During the last week of September every year, hundreds of libraries and bookstores around the country draw attention to the problem of censorship by mounting displays of challenged books and hosting a variety of events. The 2011 celebration of Banned Books Week will be held from September 24 through October 1. Banned Books Week is the only national celebration of the freedom to read. It was launched in 1982 in response to a sudden surge in the number of challenges to books in schools, bookstores and libraries. More than 11,000 books have been challenged since 1982. For more information on Banned Books Week, click hereThe ten most challenged books of 2010 show a nice mix of old taboos and new ones. Some of these don't surprise me (Brave New World, always unpopular; And Tango Makes Three - o noes teh gay!); some make me sigh (The Absolutely True Diary of a Part-Time Indian, Revolutionary Voices); and some just (I'm afraid) reinforce my notions about people who want to ban books (Nickeled and Dimed: On (Not) Getting by in America - yes. Seriously.) Others were Crank, Lush, The Hunger Games, What My Mother Doesn't Know, and Twilight.

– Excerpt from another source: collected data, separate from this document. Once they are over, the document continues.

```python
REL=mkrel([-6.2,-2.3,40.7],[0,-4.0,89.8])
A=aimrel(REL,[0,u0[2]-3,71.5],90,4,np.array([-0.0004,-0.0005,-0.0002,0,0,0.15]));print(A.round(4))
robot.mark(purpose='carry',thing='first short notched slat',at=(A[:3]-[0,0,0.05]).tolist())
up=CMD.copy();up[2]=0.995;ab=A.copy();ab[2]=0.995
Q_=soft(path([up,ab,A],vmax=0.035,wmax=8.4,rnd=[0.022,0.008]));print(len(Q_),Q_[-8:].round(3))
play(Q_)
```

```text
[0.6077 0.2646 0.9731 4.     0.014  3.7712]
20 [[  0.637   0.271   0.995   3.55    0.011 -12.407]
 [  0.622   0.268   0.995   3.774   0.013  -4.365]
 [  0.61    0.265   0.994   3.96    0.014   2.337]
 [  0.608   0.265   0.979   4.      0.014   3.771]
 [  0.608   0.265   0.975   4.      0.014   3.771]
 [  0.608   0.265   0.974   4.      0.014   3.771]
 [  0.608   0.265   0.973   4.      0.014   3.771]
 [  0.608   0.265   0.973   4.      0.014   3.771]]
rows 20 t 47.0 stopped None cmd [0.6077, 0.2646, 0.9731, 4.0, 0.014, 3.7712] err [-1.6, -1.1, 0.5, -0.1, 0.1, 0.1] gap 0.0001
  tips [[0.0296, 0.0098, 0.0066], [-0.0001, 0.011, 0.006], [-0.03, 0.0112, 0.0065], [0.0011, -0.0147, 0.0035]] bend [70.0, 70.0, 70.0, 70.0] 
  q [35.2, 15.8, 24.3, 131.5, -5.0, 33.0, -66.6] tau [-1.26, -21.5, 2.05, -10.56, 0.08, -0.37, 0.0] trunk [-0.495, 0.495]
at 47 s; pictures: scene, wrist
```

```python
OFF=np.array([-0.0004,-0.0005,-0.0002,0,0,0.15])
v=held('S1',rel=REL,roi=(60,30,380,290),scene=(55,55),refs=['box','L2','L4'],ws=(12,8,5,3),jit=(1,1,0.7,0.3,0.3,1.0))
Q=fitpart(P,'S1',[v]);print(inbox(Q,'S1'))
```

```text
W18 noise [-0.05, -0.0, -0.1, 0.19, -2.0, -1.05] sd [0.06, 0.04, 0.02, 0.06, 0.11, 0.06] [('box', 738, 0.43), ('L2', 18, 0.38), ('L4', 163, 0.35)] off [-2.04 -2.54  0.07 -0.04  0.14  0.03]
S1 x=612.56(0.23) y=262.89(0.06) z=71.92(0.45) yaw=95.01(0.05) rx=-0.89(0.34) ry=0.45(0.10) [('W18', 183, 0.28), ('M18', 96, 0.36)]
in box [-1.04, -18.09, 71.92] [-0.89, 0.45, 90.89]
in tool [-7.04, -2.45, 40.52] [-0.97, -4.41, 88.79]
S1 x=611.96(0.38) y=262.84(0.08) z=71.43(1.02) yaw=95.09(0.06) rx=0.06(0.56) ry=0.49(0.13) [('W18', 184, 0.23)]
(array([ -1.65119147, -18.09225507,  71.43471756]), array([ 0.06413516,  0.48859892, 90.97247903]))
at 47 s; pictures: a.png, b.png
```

Read any of those? How about old standbys like Huckleberry Finn (the n-word)? People's History of the United States (leftist)? Or Of Mice and Men (profanity)? Or The Diary of Anne Frank (sexy)? Or To Kill A Mockingbird (might upset black children)? That new old stand-by, Harry Potter? Newer ones like Bless Me, Ultima (anti-Catholic attitudes)? Fallen Angels (bad words)? The Kite Runner (unspecified parental objections)? Help the Forest (challenged in Oregon for its portrayal of loggers)? The Lovely Bones (too scary)? The Book of the Secrets of Merlin (occult!)? I Saw Esau (because Maurice Sendak's illustrations were "absolutely offensive in every way"!)? Uncle Bobby's Wedding (gay guinea pigs!!!)?
Or the dictionary? Yes. Kids find all kinds of words in dictionaries.

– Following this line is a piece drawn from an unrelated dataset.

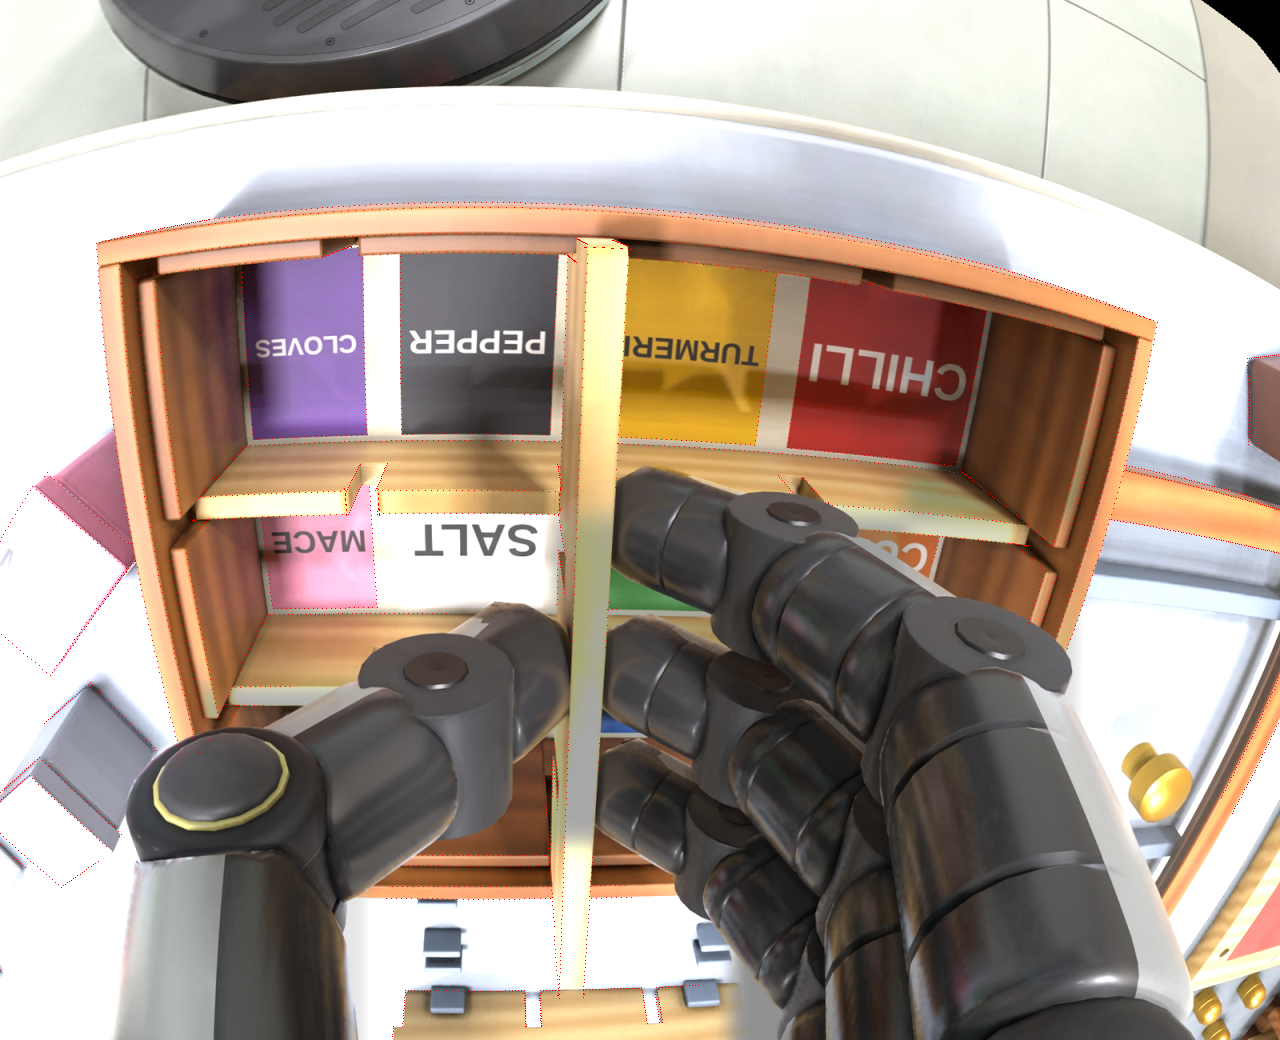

Note, please, that not all of these books are being banned (or challenged) in middle schools. Some of them are in colleges. Some in public libraries. (That last is particularly egregious.) I don't say everybody should read these books. I do say that pulling them off the shelf, forbidding anybody to read them, in some cases tearing out pages or refusing to return the book to the library at all is just wrong.
See five years worth here and find something to read!
Labels: miscellaneous, politics
1 Comments:
This list is so ridiculous it's hard to believe it doesn't come from The Onion or SNL. Maybe the right course of action is local. Maybe people who don't want books banned should start demanding that their own list of books be banned. Start with the Bible. Too much violence, nakedness, suggestions of incest .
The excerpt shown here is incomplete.